I was on the faculty at the London Business School. So I lived in London for six years. I spent a year in Sydney at the University of Sydney. And now I've been full-time at UNC Chapel Hill in addition to the executive programs that I teach at Yale. But I've been at UNC Chapel Hill since 2003, full-time.

. So I understand that the stick and the carrot and stick is something called a strategic control point. What exactly is a strategic control point and why should we care about it? 

Bill: Great, great question.Ken, it is, I argue the most fundamental aspect of business. Whether it be from main street to small startups, to Alphabet and Google and Apple,  Amazon, many of the companies that we know now as household names have built the business around a point of strategic control.

And I'll give you a real quick example is a classic one I've used for a number of years. Now that I start off talking about this in the book, but the best example I can think of, of a point of strategic control is the Softsoap brand.
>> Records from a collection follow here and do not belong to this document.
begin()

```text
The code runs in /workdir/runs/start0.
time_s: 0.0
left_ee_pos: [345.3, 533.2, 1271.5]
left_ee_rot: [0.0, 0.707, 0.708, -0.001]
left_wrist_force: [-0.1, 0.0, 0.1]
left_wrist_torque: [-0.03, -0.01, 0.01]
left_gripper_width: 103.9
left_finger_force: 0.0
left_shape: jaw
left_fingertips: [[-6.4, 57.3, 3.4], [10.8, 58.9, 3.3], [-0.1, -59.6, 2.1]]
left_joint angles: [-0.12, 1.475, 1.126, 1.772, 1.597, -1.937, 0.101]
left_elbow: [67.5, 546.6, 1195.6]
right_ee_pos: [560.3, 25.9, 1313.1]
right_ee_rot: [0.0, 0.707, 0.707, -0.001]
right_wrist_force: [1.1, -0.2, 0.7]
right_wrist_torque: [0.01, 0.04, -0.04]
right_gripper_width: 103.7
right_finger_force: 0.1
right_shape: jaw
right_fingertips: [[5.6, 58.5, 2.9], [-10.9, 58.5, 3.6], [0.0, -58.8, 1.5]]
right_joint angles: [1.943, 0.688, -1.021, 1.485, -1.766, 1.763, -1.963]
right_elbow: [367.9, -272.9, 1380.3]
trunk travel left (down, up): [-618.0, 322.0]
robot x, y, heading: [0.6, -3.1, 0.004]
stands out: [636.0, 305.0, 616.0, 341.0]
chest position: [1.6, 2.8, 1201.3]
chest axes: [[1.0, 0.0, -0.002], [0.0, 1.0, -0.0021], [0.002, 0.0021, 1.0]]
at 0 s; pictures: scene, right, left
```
So, Soft Soap, we all know the liquid soap that we wash our hands with. Back in the day in the 1970s, everyone used bar soap, liquid soap wasn't commonplace. Well, there was a small company, the Minnetonka Corporation up in Minnesota. And they had the idea for a liquid soap, but there were a small startup and wanted to go national.

The problem they had was twofold. One, they didn't have a great name for it. The name of the product originally  was Creme De La Soap on Tap. It doesn't exactly roll off your tongue now does it, right? And the number two is even if they were to be successful in getting it in the Walmart's, the Kroger's of the world, they would simply be spotting a new opportunity for the Colgate's, Unilever's, Johnson and Johnsons of the world, to push them out through advertising and buying shelf space.
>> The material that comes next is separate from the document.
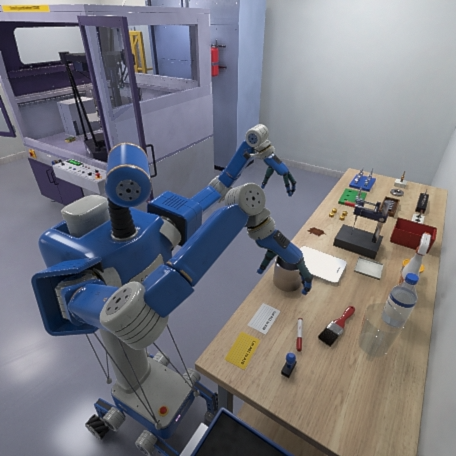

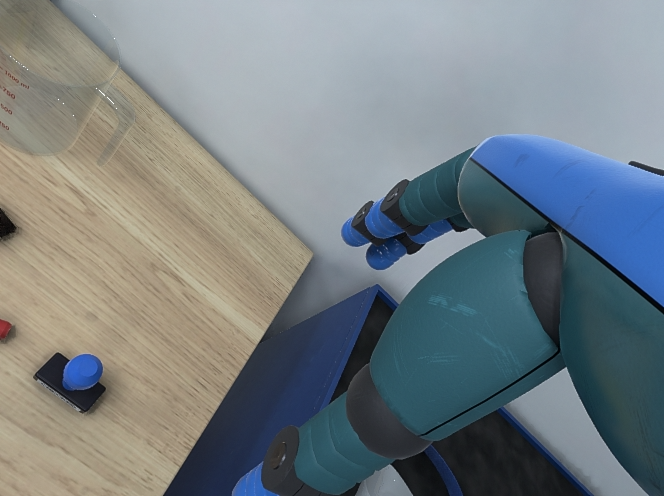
 So they would have just had a great category that someone else would have taken over in a matter of time,. But they felt if they had a year's lead on the big players, a year where they get the big players out, in that year, they can build up enough of a brand presence, enough of loyal customer base that even with the big players in a year later, they can keep a reasonable, maybe a third, of  the market.

The question that they had is how do they keep the big players out? Now liquid soap was originally patented back in the 1890s, so they couldn't patent it. So they had to think about how they keep the big players out and what they did was absolutely brilliant. They went up and bought out the world supply of. pumps.

So they went around every business and tried to buy and they pretty much, at that point, since pumps weren't as commonplace as today, wasn't difficult thing to do. So it took some time for the big players to eventually build a factory, which took about a year and gave them that year's lead time that they needed.